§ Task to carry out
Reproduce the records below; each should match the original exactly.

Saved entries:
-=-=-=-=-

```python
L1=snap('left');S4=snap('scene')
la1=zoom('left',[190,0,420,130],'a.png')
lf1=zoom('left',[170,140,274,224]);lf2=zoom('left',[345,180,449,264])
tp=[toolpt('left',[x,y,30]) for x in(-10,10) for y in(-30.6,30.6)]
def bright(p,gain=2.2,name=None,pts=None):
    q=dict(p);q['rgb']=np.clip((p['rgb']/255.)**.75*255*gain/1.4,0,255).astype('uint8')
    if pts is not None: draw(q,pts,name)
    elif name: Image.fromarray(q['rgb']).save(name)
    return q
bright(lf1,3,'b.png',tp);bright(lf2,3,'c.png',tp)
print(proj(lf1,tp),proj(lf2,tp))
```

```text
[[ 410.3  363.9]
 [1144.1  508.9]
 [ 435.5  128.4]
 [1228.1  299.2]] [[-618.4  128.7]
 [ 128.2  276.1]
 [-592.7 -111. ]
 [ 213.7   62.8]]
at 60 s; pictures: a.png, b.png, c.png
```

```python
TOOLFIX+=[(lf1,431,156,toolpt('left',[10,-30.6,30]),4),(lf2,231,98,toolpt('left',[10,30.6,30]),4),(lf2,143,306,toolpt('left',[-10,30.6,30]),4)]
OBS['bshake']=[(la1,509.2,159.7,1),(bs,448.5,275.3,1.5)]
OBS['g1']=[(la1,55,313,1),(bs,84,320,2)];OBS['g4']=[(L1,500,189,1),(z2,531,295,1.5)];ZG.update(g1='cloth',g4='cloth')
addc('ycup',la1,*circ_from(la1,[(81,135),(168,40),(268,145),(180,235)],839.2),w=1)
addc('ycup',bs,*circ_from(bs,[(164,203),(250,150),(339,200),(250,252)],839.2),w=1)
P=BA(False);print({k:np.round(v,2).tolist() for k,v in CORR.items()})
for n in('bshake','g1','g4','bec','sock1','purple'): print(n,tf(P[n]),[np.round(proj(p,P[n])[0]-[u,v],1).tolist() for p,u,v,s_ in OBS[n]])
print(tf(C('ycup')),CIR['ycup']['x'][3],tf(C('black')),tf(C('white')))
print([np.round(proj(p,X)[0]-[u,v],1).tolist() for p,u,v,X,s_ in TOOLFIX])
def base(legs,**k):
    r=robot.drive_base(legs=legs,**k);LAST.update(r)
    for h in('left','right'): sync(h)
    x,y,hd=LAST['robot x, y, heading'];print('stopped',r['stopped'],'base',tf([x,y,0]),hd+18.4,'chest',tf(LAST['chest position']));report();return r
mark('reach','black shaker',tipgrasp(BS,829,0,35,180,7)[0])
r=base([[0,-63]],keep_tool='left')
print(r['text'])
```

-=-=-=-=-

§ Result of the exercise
```python
L1=snap('left');S4=snap('scene')
la1=zoom('left',[190,0,420,130],'a.png')
lf1=zoom('left',[170,140,274,224]);lf2=zoom('left',[345,180,449,264])
tp=[toolpt('left',[x,y,30]) for x in(-10,10) for y in(-30.6,30.6)]
def bright(p,gain=2.2,name=None,pts=None):
    q=dict(p);q['rgb']=np.clip((p['rgb']/255.)**.75*255*gain/1.4,0,255).astype('uint8')
    if pts is not None: draw(q,pts,name)
    elif name: Image.fromarray(q['rgb']).save(name)
    return q
bright(lf1,3,'b.png',tp);bright(lf2,3,'c.png',tp)
print(proj(lf1,tp),proj(lf2,tp))
```

```text
[[ 410.3  363.9]
 [1144.1  508.9]
 [ 435.5  128.4]
 [1228.1  299.2]] [[-618.4  128.7]
 [ 128.2  276.1]
 [-592.7 -111. ]
 [ 213.7   62.8]]
at 60 s; pictures: a.png, b.png, c.png
```

```python
TOOLFIX+=[(lf1,431,156,toolpt('left',[10,-30.6,30]),4),(lf2,231,98,toolpt('left',[10,30.6,30]),4),(lf2,143,306,toolpt('left',[-10,30.6,30]),4)]
OBS['bshake']=[(la1,509.2,159.7,1),(bs,448.5,275.3,1.5)]
OBS['g1']=[(la1,55,313,1),(bs,84,320,2)];OBS['g4']=[(L1,500,189,1),(z2,531,295,1.5)];ZG.update(g1='cloth',g4='cloth')
addc('ycup',la1,*circ_from(la1,[(81,135),(168,40),(268,145),(180,235)],839.2),w=1)
addc('ycup',bs,*circ_from(bs,[(164,203),(250,150),(339,200),(250,252)],839.2),w=1)
P=BA(False);print({k:np.round(v,2).tolist() for k,v in CORR.items()})
for n in('bshake','g1','g4','bec','sock1','purple'): print(n,tf(P[n]),[np.round(proj(p,P[n])[0]-[u,v],1).tolist() for p,u,v,s_ in OBS[n]])
print(tf(C('ycup')),CIR['ycup']['x'][3],tf(C('black')),tf(C('white')))
print([np.round(proj(p,X)[0]-[u,v],1).tolist() for p,u,v,X,s_ in TOOLFIX])
def base(legs,**k):
    r=robot.drive_base(legs=legs,**k);LAST.update(r)
    for h in('left','right'): sync(h)
    x,y,hd=LAST['robot x, y, heading'];print('stopped',r['stopped'],'base',tf([x,y,0]),hd+18.4,'chest',tf(LAST['chest position']));report();return r
mark('reach','black shaker',tipgrasp(BS,829,0,35,180,7)[0])
r=base([[0,-63]],keep_tool='left')
print(r['text'])
```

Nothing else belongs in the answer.